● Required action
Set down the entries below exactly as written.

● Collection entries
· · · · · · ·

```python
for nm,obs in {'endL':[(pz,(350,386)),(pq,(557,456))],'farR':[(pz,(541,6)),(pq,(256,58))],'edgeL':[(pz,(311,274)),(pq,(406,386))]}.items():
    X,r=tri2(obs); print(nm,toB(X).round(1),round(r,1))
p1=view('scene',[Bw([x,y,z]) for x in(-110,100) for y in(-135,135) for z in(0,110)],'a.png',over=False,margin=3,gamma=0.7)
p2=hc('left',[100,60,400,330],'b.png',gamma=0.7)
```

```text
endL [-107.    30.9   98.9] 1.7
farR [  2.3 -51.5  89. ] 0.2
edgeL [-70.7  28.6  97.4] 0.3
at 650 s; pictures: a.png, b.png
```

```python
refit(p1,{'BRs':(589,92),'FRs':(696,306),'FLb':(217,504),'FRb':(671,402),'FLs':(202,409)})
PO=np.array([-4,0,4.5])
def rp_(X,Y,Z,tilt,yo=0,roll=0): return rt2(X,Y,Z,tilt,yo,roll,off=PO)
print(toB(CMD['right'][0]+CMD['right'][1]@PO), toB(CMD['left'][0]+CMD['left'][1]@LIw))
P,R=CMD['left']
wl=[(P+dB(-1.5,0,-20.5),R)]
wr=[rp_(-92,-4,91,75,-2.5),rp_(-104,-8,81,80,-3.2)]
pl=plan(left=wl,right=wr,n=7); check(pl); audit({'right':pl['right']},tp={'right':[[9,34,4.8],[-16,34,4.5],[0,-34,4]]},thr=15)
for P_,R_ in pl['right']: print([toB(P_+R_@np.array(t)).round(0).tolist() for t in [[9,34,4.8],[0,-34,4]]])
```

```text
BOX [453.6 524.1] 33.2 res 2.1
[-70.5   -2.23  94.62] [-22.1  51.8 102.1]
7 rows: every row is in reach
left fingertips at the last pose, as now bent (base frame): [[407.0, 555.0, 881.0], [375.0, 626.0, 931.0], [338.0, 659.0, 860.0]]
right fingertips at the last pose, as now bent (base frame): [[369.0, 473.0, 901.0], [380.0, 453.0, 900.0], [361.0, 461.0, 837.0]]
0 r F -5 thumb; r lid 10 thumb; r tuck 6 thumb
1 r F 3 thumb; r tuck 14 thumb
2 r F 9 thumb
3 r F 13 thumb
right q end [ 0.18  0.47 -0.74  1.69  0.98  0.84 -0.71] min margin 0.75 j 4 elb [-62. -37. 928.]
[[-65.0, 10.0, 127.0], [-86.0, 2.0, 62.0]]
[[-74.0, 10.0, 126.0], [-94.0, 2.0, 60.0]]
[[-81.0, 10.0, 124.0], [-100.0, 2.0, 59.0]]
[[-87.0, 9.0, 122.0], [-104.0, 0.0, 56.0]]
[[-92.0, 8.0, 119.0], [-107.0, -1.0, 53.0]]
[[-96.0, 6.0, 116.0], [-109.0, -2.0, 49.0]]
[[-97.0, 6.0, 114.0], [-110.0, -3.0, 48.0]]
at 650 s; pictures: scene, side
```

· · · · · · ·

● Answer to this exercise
```python
for nm,obs in {'endL':[(pz,(350,386)),(pq,(557,456))],'farR':[(pz,(541,6)),(pq,(256,58))],'edgeL':[(pz,(311,274)),(pq,(406,386))]}.items():
    X,r=tri2(obs); print(nm,toB(X).round(1),round(r,1))
p1=view('scene',[Bw([x,y,z]) for x in(-110,100) for y in(-135,135) for z in(0,110)],'a.png',over=False,margin=3,gamma=0.7)
p2=hc('left',[100,60,400,330],'b.png',gamma=0.7)
```

```text
endL [-107.    30.9   98.9] 1.7
farR [  2.3 -51.5  89. ] 0.2
edgeL [-70.7  28.6  97.4] 0.3
at 650 s; pictures: a.png, b.png
```

```python
refit(p1,{'BRs':(589,92),'FRs':(696,306),'FLb':(217,504),'FRb':(671,402),'FLs':(202,409)})
PO=np.array([-4,0,4.5])
def rp_(X,Y,Z,tilt,yo=0,roll=0): return rt2(X,Y,Z,tilt,yo,roll,off=PO)
print(toB(CMD['right'][0]+CMD['right'][1]@PO), toB(CMD['left'][0]+CMD['left'][1]@LIw))
P,R=CMD['left']
wl=[(P+dB(-1.5,0,-20.5),R)]
wr=[rp_(-92,-4,91,75,-2.5),rp_(-104,-8,81,80,-3.2)]
pl=plan(left=wl,right=wr,n=7); check(pl); audit({'right':pl['right']},tp={'right':[[9,34,4.8],[-16,34,4.5],[0,-34,4]]},thr=15)
for P_,R_ in pl['right']: print([toB(P_+R_@np.array(t)).round(0).tolist() for t in [[9,34,4.8],[0,-34,4]]])
```

```text
BOX [453.6 524.1] 33.2 res 2.1
[-70.5   -2.23  94.62] [-22.1  51.8 102.1]
7 rows: every row is in reach
left fingertips at the last pose, as now bent (base frame): [[407.0, 555.0, 881.0], [375.0, 626.0, 931.0], [338.0, 659.0, 860.0]]
right fingertips at the last pose, as now bent (base frame): [[369.0, 473.0, 901.0], [380.0, 453.0, 900.0], [361.0, 461.0, 837.0]]
0 r F -5 thumb; r lid 10 thumb; r tuck 6 thumb
1 r F 3 thumb; r tuck 14 thumb
2 r F 9 thumb
3 r F 13 thumb
right q end [ 0.18  0.47 -0.74  1.69  0.98  0.84 -0.71] min margin 0.75 j 4 elb [-62. -37. 928.]
[[-65.0, 10.0, 127.0], [-86.0, 2.0, 62.0]]
[[-74.0, 10.0, 126.0], [-94.0, 2.0, 60.0]]
[[-81.0, 10.0, 124.0], [-100.0, 2.0, 59.0]]
[[-87.0, 9.0, 122.0], [-104.0, 0.0, 56.0]]
[[-92.0, 8.0, 119.0], [-107.0, -1.0, 53.0]]
[[-96.0, 6.0, 116.0], [-109.0, -2.0, 49.0]]
[[-97.0, 6.0, 114.0], [-110.0, -3.0, 48.0]]
at 650 s; pictures: scene, side
```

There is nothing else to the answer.